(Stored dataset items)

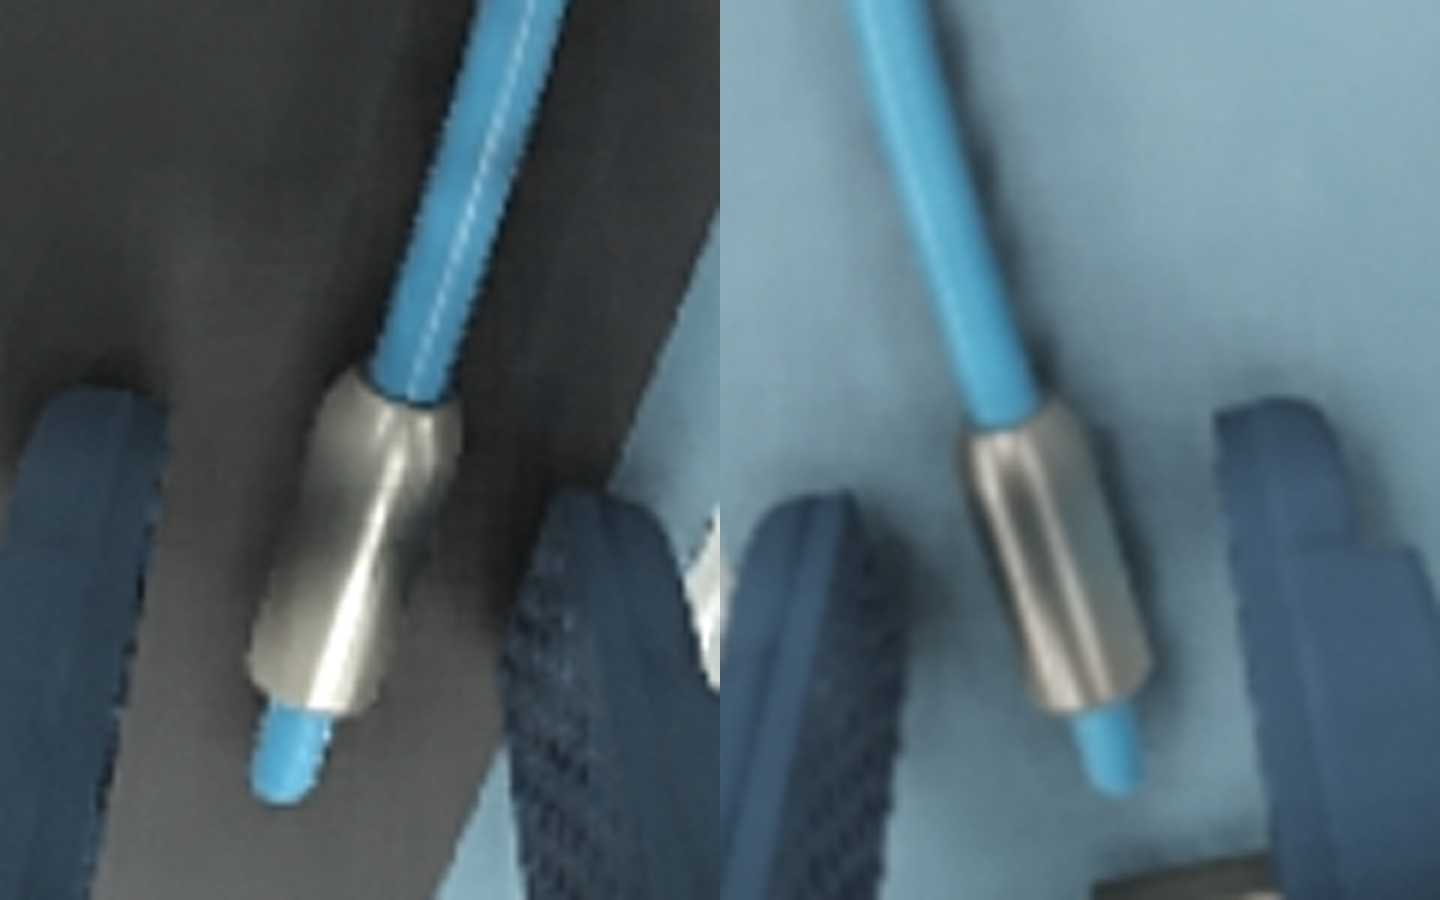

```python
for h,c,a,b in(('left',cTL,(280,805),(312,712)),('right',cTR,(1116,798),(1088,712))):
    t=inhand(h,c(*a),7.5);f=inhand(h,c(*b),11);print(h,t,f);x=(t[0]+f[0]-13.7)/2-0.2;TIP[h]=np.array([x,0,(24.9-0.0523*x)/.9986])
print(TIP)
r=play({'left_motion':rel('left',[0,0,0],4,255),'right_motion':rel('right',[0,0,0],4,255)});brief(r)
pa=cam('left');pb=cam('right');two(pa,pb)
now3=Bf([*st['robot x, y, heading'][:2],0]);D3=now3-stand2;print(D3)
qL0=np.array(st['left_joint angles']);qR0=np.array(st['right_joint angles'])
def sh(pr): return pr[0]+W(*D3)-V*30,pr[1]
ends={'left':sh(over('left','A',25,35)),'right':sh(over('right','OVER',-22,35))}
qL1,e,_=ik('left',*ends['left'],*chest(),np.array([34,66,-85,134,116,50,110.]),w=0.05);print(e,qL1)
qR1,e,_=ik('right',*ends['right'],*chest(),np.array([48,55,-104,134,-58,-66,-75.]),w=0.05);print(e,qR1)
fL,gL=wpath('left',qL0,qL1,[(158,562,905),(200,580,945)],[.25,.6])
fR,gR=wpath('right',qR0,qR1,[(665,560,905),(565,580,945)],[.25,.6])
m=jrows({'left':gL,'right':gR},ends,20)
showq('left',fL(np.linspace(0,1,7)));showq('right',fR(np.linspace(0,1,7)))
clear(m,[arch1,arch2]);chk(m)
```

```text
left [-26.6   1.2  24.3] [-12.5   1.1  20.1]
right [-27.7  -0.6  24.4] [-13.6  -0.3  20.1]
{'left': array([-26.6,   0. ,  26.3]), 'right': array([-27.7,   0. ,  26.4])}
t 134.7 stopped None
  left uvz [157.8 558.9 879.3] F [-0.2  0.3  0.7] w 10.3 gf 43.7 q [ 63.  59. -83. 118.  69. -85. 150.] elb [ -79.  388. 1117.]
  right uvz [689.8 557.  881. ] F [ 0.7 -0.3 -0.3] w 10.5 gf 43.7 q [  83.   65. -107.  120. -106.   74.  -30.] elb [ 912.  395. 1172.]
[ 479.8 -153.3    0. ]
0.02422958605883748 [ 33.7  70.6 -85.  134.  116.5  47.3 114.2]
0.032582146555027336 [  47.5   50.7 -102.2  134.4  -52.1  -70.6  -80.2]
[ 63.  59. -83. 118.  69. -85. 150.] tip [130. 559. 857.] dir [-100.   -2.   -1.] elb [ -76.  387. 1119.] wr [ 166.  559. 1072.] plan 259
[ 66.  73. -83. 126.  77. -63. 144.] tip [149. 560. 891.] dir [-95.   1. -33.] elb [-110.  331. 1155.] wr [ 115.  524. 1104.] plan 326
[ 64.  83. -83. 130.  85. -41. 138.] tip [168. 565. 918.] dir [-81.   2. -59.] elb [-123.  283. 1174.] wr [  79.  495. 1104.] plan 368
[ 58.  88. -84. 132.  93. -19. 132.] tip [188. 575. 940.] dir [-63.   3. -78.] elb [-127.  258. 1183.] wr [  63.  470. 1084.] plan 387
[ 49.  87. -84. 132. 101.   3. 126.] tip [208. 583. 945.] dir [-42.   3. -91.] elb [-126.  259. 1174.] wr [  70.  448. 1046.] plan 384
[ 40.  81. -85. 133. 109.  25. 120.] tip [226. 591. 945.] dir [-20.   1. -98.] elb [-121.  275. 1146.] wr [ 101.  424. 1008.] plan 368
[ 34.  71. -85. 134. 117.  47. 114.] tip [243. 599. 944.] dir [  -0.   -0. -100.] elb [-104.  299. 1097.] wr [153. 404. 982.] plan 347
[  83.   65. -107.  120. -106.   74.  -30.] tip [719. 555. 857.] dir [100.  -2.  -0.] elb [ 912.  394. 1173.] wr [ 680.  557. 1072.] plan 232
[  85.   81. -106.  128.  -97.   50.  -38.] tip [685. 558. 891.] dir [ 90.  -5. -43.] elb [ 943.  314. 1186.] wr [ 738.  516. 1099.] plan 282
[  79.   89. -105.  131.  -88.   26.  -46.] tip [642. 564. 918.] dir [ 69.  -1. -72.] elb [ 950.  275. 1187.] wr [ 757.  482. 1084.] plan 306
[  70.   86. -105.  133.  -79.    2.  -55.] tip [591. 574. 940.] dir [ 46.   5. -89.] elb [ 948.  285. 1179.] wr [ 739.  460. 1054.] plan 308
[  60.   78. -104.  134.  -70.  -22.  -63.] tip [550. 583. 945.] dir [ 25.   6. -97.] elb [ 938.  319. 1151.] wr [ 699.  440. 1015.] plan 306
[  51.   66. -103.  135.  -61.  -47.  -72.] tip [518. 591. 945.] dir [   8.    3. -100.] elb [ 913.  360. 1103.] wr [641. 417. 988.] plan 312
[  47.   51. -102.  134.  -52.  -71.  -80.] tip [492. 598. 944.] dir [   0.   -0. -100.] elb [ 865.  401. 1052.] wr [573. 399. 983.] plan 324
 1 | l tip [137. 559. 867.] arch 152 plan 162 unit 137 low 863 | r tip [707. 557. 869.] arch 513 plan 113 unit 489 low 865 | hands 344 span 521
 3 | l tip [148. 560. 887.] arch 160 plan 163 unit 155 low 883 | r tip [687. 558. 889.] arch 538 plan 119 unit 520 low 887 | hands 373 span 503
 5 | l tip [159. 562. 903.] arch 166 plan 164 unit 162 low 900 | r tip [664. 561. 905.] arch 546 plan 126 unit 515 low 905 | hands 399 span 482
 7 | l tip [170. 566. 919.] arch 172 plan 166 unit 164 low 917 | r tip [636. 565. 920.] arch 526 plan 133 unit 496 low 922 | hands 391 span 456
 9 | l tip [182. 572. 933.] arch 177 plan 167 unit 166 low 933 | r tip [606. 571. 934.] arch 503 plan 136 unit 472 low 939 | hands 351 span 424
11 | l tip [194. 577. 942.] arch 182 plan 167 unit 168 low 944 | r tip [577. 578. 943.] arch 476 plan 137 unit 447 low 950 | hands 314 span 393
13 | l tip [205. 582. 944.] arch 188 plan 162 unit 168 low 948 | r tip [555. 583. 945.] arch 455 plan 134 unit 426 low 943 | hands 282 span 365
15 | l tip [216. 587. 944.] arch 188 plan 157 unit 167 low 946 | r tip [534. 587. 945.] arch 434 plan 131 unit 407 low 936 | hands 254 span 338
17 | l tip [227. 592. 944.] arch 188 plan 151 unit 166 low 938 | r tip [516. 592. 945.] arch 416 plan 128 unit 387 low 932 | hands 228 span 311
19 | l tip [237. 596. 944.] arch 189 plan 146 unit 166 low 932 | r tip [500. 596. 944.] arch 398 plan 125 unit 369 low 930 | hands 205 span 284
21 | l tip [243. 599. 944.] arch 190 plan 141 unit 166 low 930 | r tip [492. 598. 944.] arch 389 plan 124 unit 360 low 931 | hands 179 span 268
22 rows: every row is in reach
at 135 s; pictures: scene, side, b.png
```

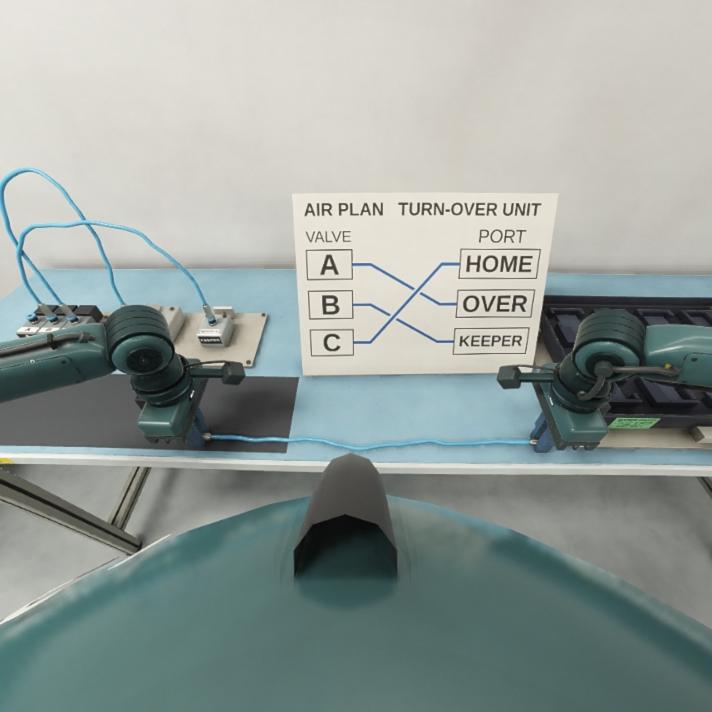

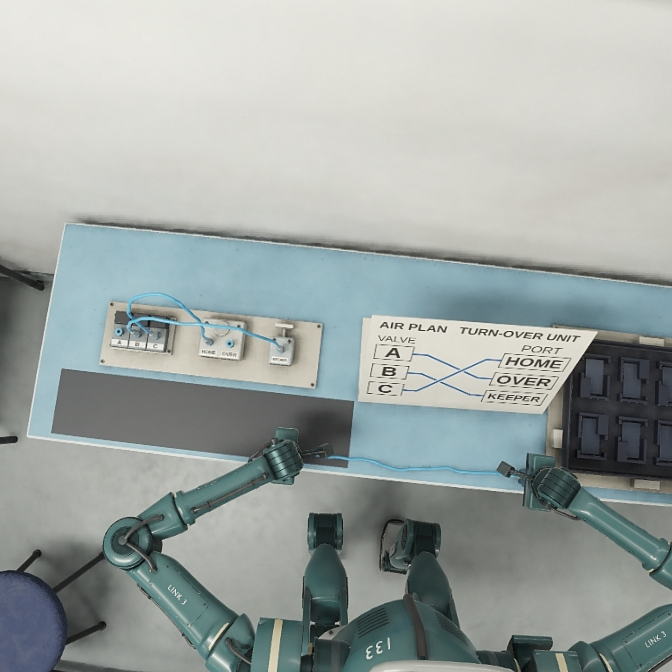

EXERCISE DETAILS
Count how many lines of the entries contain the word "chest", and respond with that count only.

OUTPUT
2